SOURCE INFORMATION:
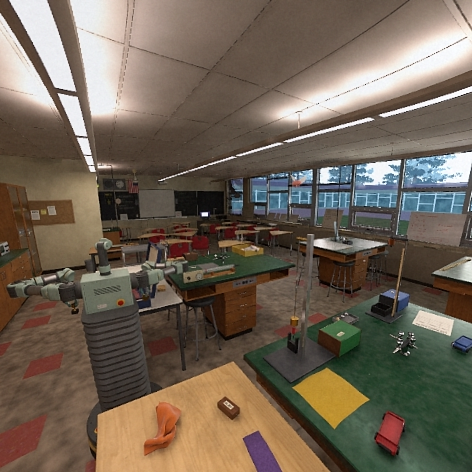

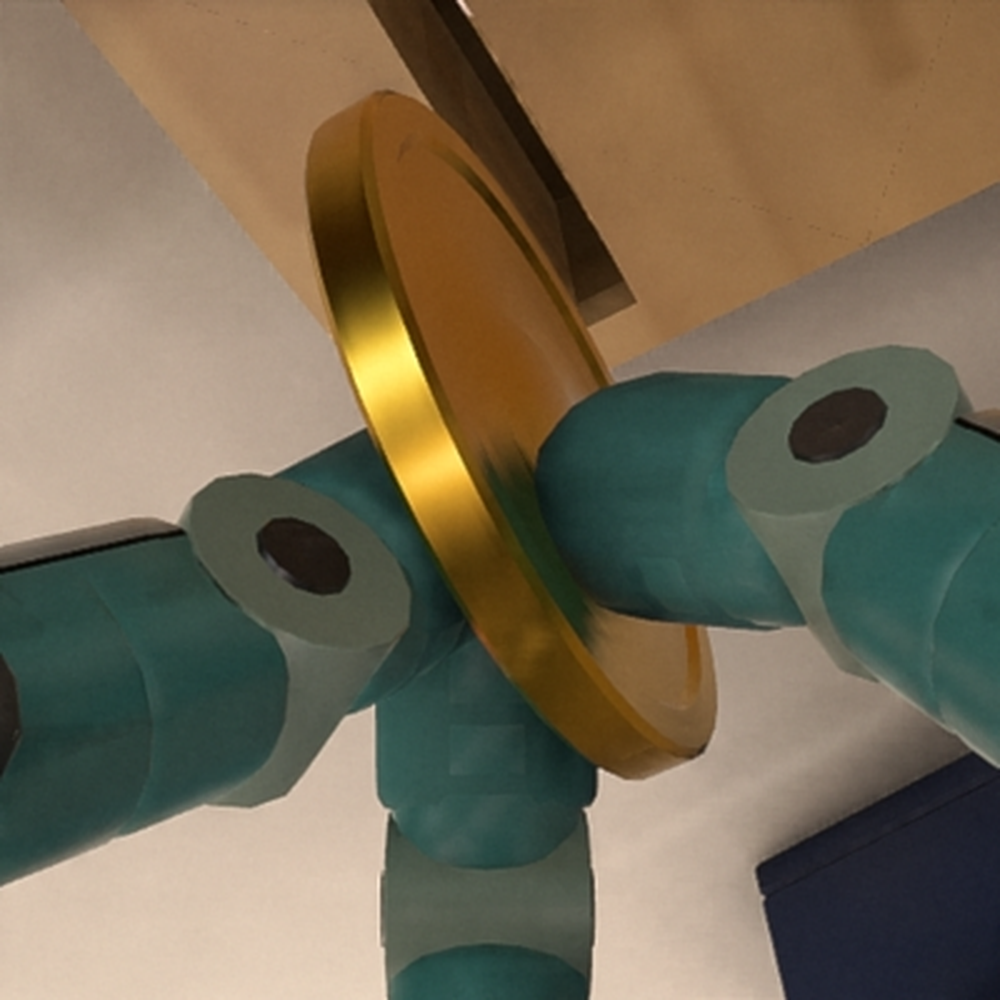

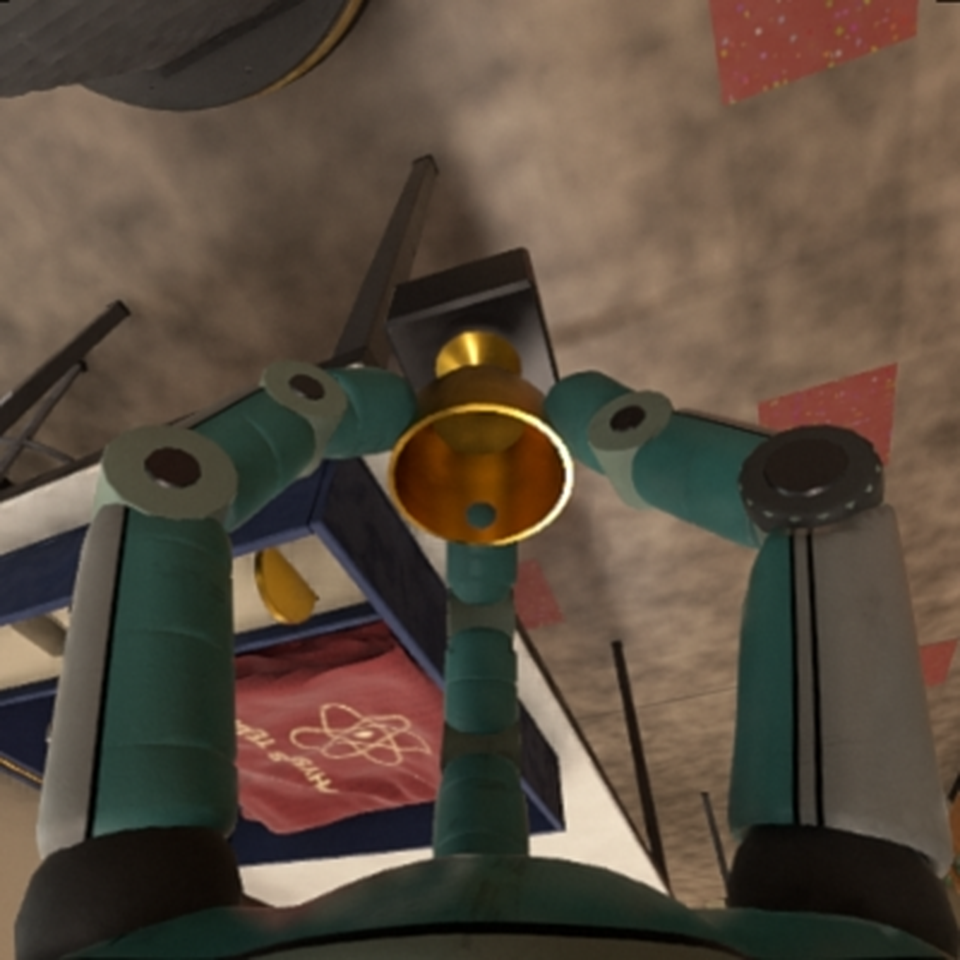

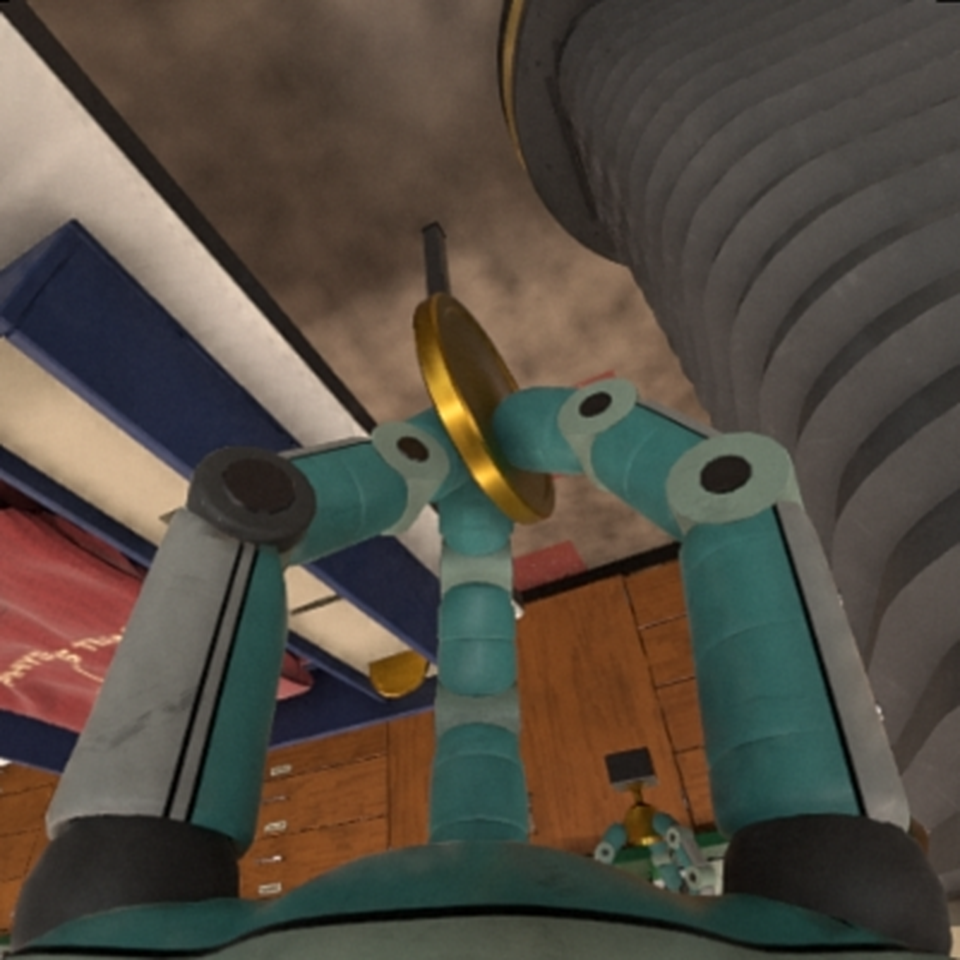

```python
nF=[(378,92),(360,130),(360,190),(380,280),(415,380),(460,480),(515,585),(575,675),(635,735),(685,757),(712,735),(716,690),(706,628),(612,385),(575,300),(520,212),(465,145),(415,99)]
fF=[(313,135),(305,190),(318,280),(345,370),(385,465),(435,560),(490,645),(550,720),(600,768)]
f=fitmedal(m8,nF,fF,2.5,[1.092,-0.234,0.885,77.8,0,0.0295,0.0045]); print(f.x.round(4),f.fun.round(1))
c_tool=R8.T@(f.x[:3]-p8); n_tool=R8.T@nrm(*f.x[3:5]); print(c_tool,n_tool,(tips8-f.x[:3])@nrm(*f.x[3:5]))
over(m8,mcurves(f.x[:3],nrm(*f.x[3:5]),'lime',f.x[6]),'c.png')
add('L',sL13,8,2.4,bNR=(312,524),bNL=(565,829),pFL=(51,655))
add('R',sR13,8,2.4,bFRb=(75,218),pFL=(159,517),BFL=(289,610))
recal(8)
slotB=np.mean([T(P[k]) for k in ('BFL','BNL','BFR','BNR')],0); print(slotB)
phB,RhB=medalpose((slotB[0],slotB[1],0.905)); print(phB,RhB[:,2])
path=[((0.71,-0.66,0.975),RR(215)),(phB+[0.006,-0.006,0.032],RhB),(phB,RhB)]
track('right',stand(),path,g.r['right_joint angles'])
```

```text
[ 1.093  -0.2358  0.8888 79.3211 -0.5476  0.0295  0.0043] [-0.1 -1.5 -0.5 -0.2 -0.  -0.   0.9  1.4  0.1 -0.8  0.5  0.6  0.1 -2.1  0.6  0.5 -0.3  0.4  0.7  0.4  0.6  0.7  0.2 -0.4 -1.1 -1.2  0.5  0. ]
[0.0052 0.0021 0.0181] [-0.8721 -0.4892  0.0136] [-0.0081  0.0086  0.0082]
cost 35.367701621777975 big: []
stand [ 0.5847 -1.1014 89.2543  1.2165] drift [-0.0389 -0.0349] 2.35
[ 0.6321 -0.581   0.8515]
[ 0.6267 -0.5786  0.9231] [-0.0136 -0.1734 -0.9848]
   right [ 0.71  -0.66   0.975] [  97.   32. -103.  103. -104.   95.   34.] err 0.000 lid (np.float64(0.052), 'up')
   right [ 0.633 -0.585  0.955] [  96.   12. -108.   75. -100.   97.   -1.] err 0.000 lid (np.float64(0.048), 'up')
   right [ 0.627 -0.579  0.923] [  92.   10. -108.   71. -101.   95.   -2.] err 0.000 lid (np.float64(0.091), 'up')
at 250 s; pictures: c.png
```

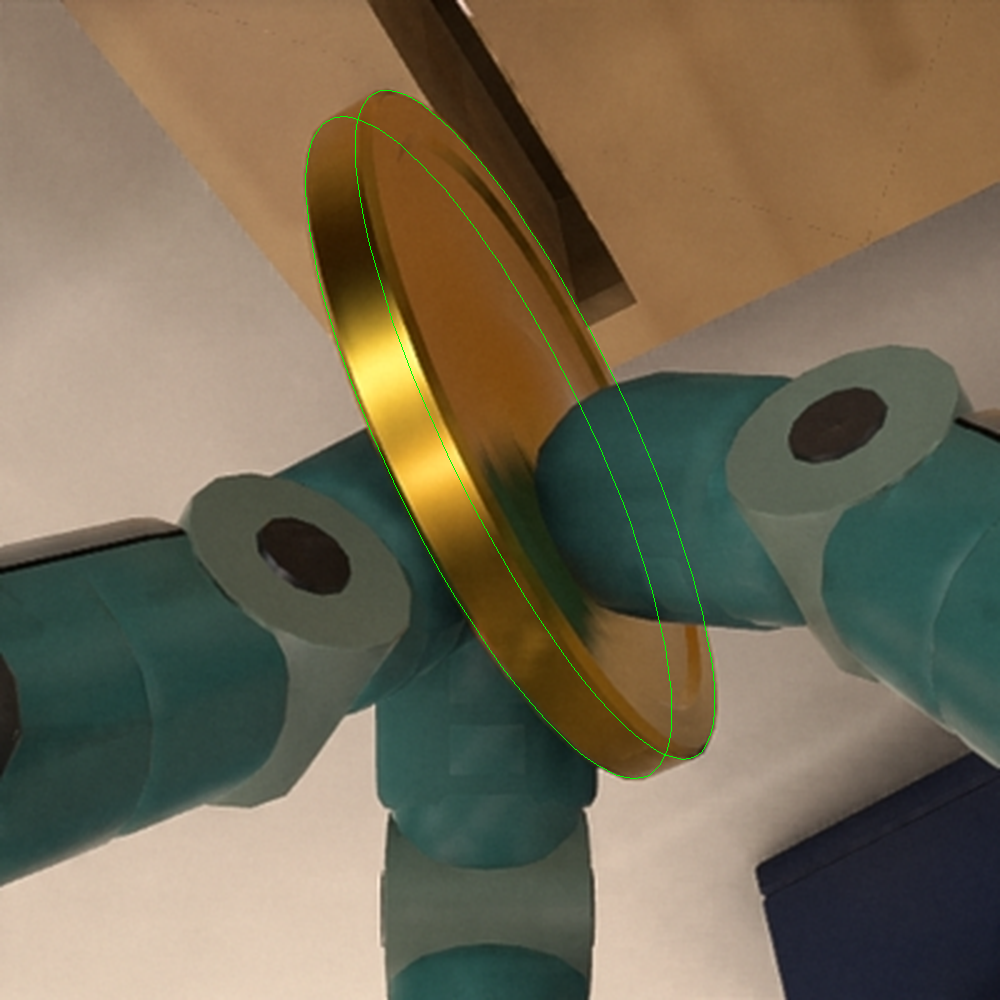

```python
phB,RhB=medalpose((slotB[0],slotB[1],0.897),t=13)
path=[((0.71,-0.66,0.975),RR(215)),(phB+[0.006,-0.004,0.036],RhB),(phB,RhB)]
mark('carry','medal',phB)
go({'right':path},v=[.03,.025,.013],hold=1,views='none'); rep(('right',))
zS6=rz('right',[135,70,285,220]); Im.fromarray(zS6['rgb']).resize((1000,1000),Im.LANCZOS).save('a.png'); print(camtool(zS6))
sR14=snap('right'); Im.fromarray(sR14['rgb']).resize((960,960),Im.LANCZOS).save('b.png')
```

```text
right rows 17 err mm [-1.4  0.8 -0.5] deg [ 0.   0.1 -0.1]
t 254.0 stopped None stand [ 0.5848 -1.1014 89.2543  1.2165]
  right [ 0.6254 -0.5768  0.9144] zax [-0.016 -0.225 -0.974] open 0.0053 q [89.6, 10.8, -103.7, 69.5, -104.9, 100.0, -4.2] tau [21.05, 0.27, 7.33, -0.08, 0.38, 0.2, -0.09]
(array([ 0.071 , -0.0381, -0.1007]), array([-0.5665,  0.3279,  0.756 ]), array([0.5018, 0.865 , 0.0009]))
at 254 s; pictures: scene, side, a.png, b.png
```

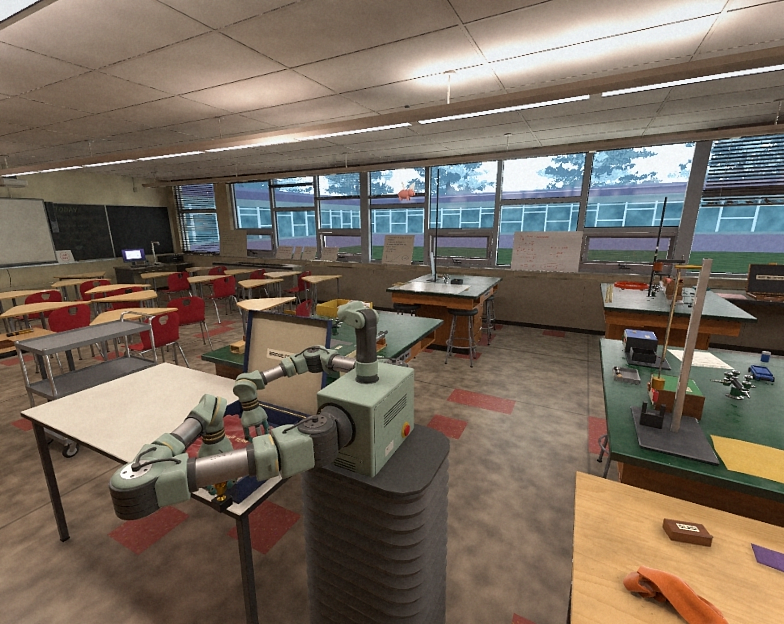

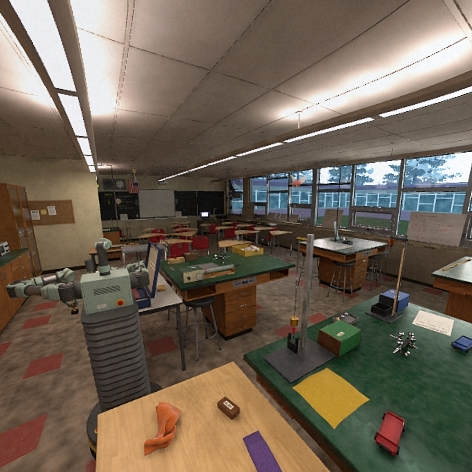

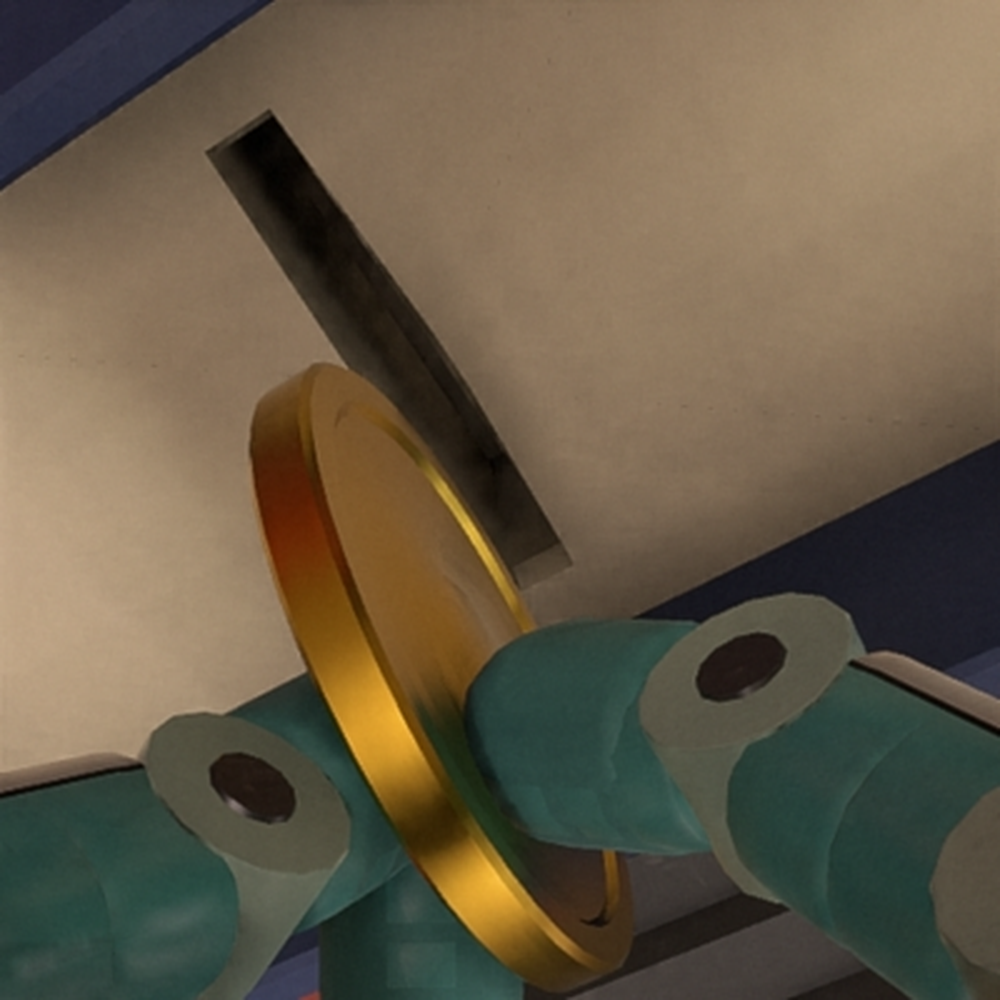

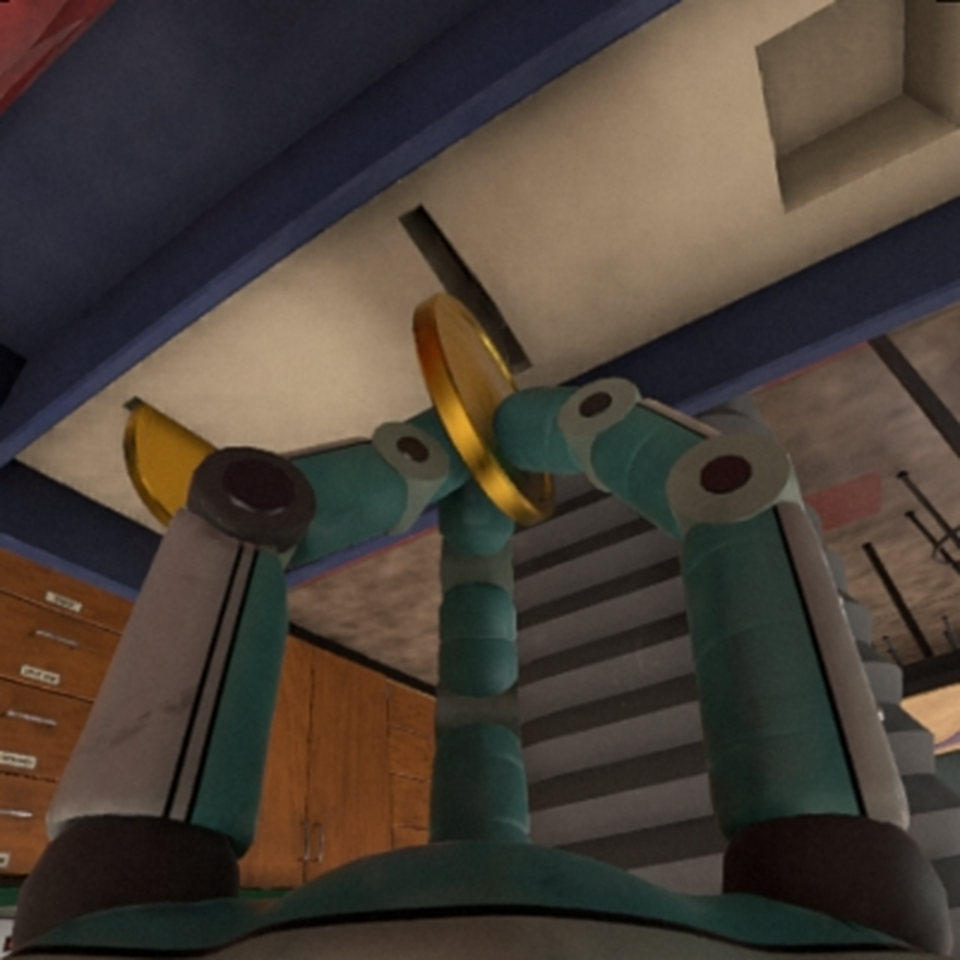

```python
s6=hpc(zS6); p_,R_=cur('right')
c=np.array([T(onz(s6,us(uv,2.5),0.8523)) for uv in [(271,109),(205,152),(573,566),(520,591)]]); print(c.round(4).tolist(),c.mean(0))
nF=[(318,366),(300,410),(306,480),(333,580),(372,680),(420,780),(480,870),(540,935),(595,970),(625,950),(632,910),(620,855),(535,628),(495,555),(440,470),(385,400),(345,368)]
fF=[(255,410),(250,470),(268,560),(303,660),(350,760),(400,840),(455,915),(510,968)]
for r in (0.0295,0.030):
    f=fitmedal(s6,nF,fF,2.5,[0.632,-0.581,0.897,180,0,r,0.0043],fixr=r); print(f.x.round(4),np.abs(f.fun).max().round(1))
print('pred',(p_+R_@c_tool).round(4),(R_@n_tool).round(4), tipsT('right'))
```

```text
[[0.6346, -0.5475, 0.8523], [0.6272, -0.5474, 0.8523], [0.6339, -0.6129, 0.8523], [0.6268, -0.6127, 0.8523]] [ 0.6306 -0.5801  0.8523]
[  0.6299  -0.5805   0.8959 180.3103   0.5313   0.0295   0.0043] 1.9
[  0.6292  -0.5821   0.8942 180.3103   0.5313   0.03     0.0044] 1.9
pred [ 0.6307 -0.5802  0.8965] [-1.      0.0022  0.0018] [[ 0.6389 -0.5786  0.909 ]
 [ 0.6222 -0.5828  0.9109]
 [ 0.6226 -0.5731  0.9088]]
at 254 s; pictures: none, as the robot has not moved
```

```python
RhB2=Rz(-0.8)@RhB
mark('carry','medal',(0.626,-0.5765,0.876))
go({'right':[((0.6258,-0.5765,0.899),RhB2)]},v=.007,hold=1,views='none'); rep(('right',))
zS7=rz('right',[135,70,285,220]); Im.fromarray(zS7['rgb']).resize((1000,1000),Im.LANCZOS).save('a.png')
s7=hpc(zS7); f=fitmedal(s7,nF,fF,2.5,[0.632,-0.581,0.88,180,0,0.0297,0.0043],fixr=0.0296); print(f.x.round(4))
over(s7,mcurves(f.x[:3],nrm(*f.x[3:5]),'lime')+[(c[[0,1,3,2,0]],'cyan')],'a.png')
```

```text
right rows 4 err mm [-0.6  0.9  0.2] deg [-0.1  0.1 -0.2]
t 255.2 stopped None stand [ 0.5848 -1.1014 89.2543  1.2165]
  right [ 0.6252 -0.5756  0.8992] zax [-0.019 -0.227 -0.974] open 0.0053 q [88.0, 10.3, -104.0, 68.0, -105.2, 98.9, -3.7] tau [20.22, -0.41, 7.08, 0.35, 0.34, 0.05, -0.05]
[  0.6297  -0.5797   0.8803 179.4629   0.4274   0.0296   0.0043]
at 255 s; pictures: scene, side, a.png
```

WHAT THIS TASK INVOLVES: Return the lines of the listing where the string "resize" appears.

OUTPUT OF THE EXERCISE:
zS6=rz('right',[135,70,285,220]); Im.fromarray(zS6['rgb']).resize((1000,1000),Im.LANCZOS).save('a.png'); print(camtool(zS6))
sR14=snap('right'); Im.fromarray(sR14['rgb']).resize((960,960),Im.LANCZOS).save('b.png')
zS7=rz('right',[135,70,285,220]); Im.fromarray(zS7['rgb']).resize((1000,1000),Im.LANCZOS).save('a.png')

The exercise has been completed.